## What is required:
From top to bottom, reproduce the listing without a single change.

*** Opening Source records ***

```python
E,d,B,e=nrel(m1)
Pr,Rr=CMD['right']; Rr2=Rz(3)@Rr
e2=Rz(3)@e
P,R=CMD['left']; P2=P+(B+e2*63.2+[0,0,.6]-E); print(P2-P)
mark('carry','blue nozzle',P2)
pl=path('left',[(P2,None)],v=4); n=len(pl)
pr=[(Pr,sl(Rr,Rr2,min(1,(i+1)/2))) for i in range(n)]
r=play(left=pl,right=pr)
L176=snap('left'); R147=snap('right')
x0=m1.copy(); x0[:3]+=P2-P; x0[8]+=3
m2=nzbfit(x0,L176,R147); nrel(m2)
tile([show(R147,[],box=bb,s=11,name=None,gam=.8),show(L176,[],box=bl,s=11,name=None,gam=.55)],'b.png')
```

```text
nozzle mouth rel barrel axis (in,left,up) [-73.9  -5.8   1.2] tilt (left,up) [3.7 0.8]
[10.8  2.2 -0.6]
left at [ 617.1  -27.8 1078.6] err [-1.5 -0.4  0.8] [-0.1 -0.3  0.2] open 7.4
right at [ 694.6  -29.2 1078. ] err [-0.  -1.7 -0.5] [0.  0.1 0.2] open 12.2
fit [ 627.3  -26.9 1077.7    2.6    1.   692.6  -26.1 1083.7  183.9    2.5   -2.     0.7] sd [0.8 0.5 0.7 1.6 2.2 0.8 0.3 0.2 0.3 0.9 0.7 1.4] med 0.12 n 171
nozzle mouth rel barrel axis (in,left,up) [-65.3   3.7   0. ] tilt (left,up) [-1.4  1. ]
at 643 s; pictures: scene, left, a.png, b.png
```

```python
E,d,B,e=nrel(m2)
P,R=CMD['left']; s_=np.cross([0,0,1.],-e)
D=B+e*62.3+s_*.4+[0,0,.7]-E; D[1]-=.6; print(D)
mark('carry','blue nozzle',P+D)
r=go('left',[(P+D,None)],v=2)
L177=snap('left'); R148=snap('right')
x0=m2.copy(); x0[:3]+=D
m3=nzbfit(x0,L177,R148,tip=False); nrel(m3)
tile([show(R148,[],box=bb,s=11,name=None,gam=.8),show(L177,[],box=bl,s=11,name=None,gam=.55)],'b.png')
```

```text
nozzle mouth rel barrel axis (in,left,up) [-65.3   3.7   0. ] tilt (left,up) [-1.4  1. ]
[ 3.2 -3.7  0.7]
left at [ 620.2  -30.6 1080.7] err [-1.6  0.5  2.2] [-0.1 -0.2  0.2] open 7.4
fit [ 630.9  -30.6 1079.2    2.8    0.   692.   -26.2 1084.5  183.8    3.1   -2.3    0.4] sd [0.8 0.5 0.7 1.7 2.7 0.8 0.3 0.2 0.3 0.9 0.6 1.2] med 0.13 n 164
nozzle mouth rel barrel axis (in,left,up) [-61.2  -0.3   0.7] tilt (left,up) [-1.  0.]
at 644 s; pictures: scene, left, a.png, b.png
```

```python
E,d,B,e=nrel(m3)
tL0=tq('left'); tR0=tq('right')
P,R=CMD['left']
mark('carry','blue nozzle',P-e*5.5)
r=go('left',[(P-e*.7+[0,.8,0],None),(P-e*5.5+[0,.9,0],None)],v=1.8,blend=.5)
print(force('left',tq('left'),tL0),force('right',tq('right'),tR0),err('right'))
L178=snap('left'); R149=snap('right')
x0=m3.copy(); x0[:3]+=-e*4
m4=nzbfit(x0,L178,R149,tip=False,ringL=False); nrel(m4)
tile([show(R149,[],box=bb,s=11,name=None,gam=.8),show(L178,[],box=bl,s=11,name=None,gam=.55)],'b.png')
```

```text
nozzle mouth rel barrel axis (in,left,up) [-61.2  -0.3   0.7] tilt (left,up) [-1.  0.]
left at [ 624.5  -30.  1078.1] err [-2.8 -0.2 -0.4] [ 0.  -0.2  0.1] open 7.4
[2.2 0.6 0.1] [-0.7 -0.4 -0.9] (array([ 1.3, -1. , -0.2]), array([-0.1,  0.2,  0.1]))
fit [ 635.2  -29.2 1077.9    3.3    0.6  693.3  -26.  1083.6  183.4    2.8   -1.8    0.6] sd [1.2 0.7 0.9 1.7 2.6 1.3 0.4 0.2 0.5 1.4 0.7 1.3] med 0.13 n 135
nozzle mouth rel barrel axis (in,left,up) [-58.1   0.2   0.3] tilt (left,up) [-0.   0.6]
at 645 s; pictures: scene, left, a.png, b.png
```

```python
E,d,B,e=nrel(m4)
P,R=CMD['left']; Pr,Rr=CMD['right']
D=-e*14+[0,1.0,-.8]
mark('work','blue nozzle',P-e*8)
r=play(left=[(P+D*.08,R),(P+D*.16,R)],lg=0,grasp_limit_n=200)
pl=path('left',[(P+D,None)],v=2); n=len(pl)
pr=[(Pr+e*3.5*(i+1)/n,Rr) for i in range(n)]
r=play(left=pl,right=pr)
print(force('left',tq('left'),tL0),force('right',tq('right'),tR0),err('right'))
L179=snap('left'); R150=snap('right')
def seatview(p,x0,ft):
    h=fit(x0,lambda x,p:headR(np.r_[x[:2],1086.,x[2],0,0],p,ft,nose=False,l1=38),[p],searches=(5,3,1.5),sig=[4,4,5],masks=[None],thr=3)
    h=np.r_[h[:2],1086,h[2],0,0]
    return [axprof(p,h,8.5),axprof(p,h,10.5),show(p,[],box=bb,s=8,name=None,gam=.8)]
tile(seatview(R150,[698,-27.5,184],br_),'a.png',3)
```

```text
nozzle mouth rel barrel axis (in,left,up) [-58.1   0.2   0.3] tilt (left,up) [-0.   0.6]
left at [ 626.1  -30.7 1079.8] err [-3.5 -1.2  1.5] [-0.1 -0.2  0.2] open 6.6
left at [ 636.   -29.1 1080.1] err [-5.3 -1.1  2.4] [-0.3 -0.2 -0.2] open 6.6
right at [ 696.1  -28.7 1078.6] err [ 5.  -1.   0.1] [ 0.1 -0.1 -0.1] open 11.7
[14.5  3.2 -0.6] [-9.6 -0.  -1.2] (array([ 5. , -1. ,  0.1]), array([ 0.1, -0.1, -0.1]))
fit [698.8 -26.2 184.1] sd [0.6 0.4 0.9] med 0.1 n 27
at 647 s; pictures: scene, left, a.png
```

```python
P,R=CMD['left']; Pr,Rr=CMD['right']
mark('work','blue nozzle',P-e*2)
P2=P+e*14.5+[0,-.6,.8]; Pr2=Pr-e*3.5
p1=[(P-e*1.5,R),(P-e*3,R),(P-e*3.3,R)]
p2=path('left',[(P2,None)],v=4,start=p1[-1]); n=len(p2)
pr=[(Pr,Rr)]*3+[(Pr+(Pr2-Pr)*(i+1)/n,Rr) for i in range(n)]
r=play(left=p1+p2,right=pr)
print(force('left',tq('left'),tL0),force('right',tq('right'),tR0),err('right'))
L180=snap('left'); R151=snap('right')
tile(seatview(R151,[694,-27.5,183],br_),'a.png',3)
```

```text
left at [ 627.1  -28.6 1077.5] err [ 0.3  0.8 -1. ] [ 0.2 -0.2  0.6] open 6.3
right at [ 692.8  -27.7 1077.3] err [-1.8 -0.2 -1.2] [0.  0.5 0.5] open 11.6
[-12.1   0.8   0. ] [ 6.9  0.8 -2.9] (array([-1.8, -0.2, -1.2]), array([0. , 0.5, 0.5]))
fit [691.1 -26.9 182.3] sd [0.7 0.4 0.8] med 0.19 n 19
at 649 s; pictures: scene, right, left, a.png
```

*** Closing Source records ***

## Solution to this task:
```python
E,d,B,e=nrel(m1)
Pr,Rr=CMD['right']; Rr2=Rz(3)@Rr
e2=Rz(3)@e
P,R=CMD['left']; P2=P+(B+e2*63.2+[0,0,.6]-E); print(P2-P)
mark('carry','blue nozzle',P2)
pl=path('left',[(P2,None)],v=4); n=len(pl)
pr=[(Pr,sl(Rr,Rr2,min(1,(i+1)/2))) for i in range(n)]
r=play(left=pl,right=pr)
L176=snap('left'); R147=snap('right')
x0=m1.copy(); x0[:3]+=P2-P; x0[8]+=3
m2=nzbfit(x0,L176,R147); nrel(m2)
tile([show(R147,[],box=bb,s=11,name=None,gam=.8),show(L176,[],box=bl,s=11,name=None,gam=.55)],'b.png')
```

```text
nozzle mouth rel barrel axis (in,left,up) [-73.9  -5.8   1.2] tilt (left,up) [3.7 0.8]
[10.8  2.2 -0.6]
left at [ 617.1  -27.8 1078.6] err [-1.5 -0.4  0.8] [-0.1 -0.3  0.2] open 7.4
right at [ 694.6  -29.2 1078. ] err [-0.  -1.7 -0.5] [0.  0.1 0.2] open 12.2
fit [ 627.3  -26.9 1077.7    2.6    1.   692.6  -26.1 1083.7  183.9    2.5   -2.     0.7] sd [0.8 0.5 0.7 1.6 2.2 0.8 0.3 0.2 0.3 0.9 0.7 1.4] med 0.12 n 171
nozzle mouth rel barrel axis (in,left,up) [-65.3   3.7   0. ] tilt (left,up) [-1.4  1. ]
at 643 s; pictures: scene, left, a.png, b.png
```

```python
E,d,B,e=nrel(m2)
P,R=CMD['left']; s_=np.cross([0,0,1.],-e)
D=B+e*62.3+s_*.4+[0,0,.7]-E; D[1]-=.6; print(D)
mark('carry','blue nozzle',P+D)
r=go('left',[(P+D,None)],v=2)
L177=snap('left'); R148=snap('right')
x0=m2.copy(); x0[:3]+=D
m3=nzbfit(x0,L177,R148,tip=False); nrel(m3)
tile([show(R148,[],box=bb,s=11,name=None,gam=.8),show(L177,[],box=bl,s=11,name=None,gam=.55)],'b.png')
```

```text
nozzle mouth rel barrel axis (in,left,up) [-65.3   3.7   0. ] tilt (left,up) [-1.4  1. ]
[ 3.2 -3.7  0.7]
left at [ 620.2  -30.6 1080.7] err [-1.6  0.5  2.2] [-0.1 -0.2  0.2] open 7.4
fit [ 630.9  -30.6 1079.2    2.8    0.   692.   -26.2 1084.5  183.8    3.1   -2.3    0.4] sd [0.8 0.5 0.7 1.7 2.7 0.8 0.3 0.2 0.3 0.9 0.6 1.2] med 0.13 n 164
nozzle mouth rel barrel axis (in,left,up) [-61.2  -0.3   0.7] tilt (left,up) [-1.  0.]
at 644 s; pictures: scene, left, a.png, b.png
```

```python
E,d,B,e=nrel(m3)
tL0=tq('left'); tR0=tq('right')
P,R=CMD['left']
mark('carry','blue nozzle',P-e*5.5)
r=go('left',[(P-e*.7+[0,.8,0],None),(P-e*5.5+[0,.9,0],None)],v=1.8,blend=.5)
print(force('left',tq('left'),tL0),force('right',tq('right'),tR0),err('right'))
L178=snap('left'); R149=snap('right')
x0=m3.copy(); x0[:3]+=-e*4
m4=nzbfit(x0,L178,R149,tip=False,ringL=False); nrel(m4)
tile([show(R149,[],box=bb,s=11,name=None,gam=.8),show(L178,[],box=bl,s=11,name=None,gam=.55)],'b.png')
```

```text
nozzle mouth rel barrel axis (in,left,up) [-61.2  -0.3   0.7] tilt (left,up) [-1.  0.]
left at [ 624.5  -30.  1078.1] err [-2.8 -0.2 -0.4] [ 0.  -0.2  0.1] open 7.4
[2.2 0.6 0.1] [-0.7 -0.4 -0.9] (array([ 1.3, -1. , -0.2]), array([-0.1,  0.2,  0.1]))
fit [ 635.2  -29.2 1077.9    3.3    0.6  693.3  -26.  1083.6  183.4    2.8   -1.8    0.6] sd [1.2 0.7 0.9 1.7 2.6 1.3 0.4 0.2 0.5 1.4 0.7 1.3] med 0.13 n 135
nozzle mouth rel barrel axis (in,left,up) [-58.1   0.2   0.3] tilt (left,up) [-0.   0.6]
at 645 s; pictures: scene, left, a.png, b.png
```

```python
E,d,B,e=nrel(m4)
P,R=CMD['left']; Pr,Rr=CMD['right']
D=-e*14+[0,1.0,-.8]
mark('work','blue nozzle',P-e*8)
r=play(left=[(P+D*.08,R),(P+D*.16,R)],lg=0,grasp_limit_n=200)
pl=path('left',[(P+D,None)],v=2); n=len(pl)
pr=[(Pr+e*3.5*(i+1)/n,Rr) for i in range(n)]
r=play(left=pl,right=pr)
print(force('left',tq('left'),tL0),force('right',tq('right'),tR0),err('right'))
L179=snap('left'); R150=snap('right')
def seatview(p,x0,ft):
    h=fit(x0,lambda x,p:headR(np.r_[x[:2],1086.,x[2],0,0],p,ft,nose=False,l1=38),[p],searches=(5,3,1.5),sig=[4,4,5],masks=[None],thr=3)
    h=np.r_[h[:2],1086,h[2],0,0]
    return [axprof(p,h,8.5),axprof(p,h,10.5),show(p,[],box=bb,s=8,name=None,gam=.8)]
tile(seatview(R150,[698,-27.5,184],br_),'a.png',3)
```

```text
nozzle mouth rel barrel axis (in,left,up) [-58.1   0.2   0.3] tilt (left,up) [-0.   0.6]
left at [ 626.1  -30.7 1079.8] err [-3.5 -1.2  1.5] [-0.1 -0.2  0.2] open 6.6
left at [ 636.   -29.1 1080.1] err [-5.3 -1.1  2.4] [-0.3 -0.2 -0.2] open 6.6
right at [ 696.1  -28.7 1078.6] err [ 5.  -1.   0.1] [ 0.1 -0.1 -0.1] open 11.7
[14.5  3.2 -0.6] [-9.6 -0.  -1.2] (array([ 5. , -1. ,  0.1]), array([ 0.1, -0.1, -0.1]))
fit [698.8 -26.2 184.1] sd [0.6 0.4 0.9] med 0.1 n 27
at 647 s; pictures: scene, left, a.png
```

```python
P,R=CMD['left']; Pr,Rr=CMD['right']
mark('work','blue nozzle',P-e*2)
P2=P+e*14.5+[0,-.6,.8]; Pr2=Pr-e*3.5
p1=[(P-e*1.5,R),(P-e*3,R),(P-e*3.3,R)]
p2=path('left',[(P2,None)],v=4,start=p1[-1]); n=len(p2)
pr=[(Pr,Rr)]*3+[(Pr+(Pr2-Pr)*(i+1)/n,Rr) for i in range(n)]
r=play(left=p1+p2,right=pr)
print(force('left',tq('left'),tL0),force('right',tq('right'),tR0),err('right'))
L180=snap('left'); R151=snap('right')
tile(seatview(R151,[694,-27.5,183],br_),'a.png',3)
```

```text
left at [ 627.1  -28.6 1077.5] err [ 0.3  0.8 -1. ] [ 0.2 -0.2  0.6] open 6.3
right at [ 692.8  -27.7 1077.3] err [-1.8 -0.2 -1.2] [0.  0.5 0.5] open 11.6
[-12.1   0.8   0. ] [ 6.9  0.8 -2.9] (array([-1.8, -0.2, -1.2]), array([0. , 0.5, 0.5]))
fit [691.1 -26.9 182.3] sd [0.7 0.4 0.8] med 0.19 n 19
at 649 s; pictures: scene, right, left, a.png
```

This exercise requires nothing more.